Bankers and financial experts have agreed that the global banking system needs prudent and strict regulation, but how to strike a balance between regulation and financial innovation would be an important issue yet to be solved..

Dai Peng, an official with Export-import Bank of China, one of the country's policy banks, said at Saturday's fifth Annual Bankers Forum that increased regulation and financial innovation should be paid with equal attention in the reform of international financial reform.

"The last round of financial crisis is the consequence of ultra market liberalism of the western countries, which need strict regulation badly," he said. But for emerging economies with underdeveloped financial markets, innovation should be encouraged to ensure a healthy market.

The G20 leaders have approved to the Basel III framework at the end of last year, the new global standards for banking which requires higher capital adequacy ratios for commercial banks.

There should not be a universal standard for all the banks, which could discourage the economic development in emerging markets and in turn hurt global financial stability, he said.

China should work out its own regulating system that better boosts the development of the country's industry, instead of following the regulation standards of the western countries, he added.

But according to Fan Gang, a former advisor for the People's Bank of China, the country's central bank, emerging economies should be even more prudent than developed ones, as they are more vulnerable to external risks.

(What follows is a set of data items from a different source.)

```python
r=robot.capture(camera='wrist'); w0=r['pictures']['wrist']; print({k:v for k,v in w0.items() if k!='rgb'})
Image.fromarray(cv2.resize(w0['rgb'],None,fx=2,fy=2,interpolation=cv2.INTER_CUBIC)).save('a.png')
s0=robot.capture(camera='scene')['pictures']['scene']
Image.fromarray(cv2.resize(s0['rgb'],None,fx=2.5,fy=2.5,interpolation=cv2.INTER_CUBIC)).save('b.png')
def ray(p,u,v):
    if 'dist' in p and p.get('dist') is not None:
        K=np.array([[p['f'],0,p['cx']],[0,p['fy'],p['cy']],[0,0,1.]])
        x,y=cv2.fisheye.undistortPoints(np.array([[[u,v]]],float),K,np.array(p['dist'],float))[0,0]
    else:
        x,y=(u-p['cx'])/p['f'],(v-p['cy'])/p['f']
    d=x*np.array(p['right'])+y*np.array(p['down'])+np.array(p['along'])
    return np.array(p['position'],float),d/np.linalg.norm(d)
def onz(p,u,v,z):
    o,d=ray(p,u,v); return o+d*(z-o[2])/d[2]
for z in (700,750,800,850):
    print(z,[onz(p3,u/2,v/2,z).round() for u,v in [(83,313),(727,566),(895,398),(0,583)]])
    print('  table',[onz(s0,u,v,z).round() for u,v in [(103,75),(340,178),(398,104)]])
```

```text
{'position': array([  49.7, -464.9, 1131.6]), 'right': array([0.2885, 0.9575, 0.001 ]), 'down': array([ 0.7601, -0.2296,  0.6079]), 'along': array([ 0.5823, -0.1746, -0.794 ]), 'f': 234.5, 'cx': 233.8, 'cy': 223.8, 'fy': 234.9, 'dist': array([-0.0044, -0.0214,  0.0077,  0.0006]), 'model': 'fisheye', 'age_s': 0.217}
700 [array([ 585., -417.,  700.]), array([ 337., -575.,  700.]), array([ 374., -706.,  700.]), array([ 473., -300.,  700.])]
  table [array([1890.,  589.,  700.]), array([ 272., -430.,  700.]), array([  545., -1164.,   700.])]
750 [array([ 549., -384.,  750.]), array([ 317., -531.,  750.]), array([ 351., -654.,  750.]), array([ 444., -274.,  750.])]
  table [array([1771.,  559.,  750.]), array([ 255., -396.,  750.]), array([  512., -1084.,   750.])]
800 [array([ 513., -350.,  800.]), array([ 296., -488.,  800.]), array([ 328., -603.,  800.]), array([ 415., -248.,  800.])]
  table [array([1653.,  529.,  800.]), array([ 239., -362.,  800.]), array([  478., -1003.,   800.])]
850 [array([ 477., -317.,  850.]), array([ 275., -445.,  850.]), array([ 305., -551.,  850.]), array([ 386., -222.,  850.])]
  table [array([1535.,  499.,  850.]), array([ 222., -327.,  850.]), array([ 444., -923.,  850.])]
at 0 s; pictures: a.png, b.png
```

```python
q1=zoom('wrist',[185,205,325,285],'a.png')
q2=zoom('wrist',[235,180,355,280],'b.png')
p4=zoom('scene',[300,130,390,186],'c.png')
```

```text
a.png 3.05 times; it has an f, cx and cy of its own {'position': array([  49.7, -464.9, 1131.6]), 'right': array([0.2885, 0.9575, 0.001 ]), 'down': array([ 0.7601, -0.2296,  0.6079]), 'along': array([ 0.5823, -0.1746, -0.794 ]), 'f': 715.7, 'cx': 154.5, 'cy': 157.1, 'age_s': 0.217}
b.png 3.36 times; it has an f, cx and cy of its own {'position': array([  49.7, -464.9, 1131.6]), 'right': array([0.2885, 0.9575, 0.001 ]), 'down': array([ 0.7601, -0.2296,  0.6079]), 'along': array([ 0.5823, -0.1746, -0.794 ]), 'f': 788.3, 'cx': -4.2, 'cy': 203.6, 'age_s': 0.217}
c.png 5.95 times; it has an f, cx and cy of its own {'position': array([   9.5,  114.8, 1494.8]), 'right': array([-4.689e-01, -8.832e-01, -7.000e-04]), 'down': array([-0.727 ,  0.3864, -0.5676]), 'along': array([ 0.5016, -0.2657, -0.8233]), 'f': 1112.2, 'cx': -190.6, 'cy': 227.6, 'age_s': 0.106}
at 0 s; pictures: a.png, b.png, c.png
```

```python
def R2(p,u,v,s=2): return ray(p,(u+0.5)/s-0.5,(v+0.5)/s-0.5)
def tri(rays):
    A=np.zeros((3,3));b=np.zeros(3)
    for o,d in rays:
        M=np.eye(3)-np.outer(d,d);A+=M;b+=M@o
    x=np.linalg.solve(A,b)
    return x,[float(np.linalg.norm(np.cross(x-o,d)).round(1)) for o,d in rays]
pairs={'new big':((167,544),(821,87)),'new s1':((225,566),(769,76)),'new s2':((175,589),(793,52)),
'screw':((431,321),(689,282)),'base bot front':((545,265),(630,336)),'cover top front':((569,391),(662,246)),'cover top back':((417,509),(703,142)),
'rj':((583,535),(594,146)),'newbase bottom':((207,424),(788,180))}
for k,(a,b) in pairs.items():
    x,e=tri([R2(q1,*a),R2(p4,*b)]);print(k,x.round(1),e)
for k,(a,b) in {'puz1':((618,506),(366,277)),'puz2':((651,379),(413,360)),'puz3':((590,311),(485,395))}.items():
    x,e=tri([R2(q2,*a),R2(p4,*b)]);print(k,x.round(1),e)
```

More hot money has flowed to emerging economies and brought severe inflation ever since the United States conducted near-zero interest rates and poured excessive liquidity into the market, said Fan.

When crisis comes, developing countries are less capable of self-adjusting, which requires more prudent spirit to protect the economy's operation, he said.

Also, Xu Xiaonian, a professor at China Europe International Business School and also a well-known economist, said it is actually the government that needs the most supervision, especially when the Federal Reserves has created the 2008 financial crisis and the recent debt crisis with over-liquidity in the market and near-zero interest rates

Xu pointed out that while conducting financial regulation, there should be a clear boundary between the role of government and that of the market.

"The government should be responsible for establishing a framework and setting up standards, but not interfering market operation," he said at the forum

Xu said the problem with China's system is that there are too many departments that regulate only one market, which brings more complication and less efficiency.

"Regulators are after riskless operation, but being riskless equals to profitless," he said.

"You have to let market competitors to make mistakes and learn," said Hong Qi, Managing Director and President of the China Minsheng Bank.

Regulators should rather focus on enterprises with flaws in management and equity structures, said Xu.

According to Dai, a stable financial market does not equal to being totally out of risk but a flexible market that would be less hurt by crisis. Regulators could pay more attention on boosting financial institutions' profiting abilities to fight risks.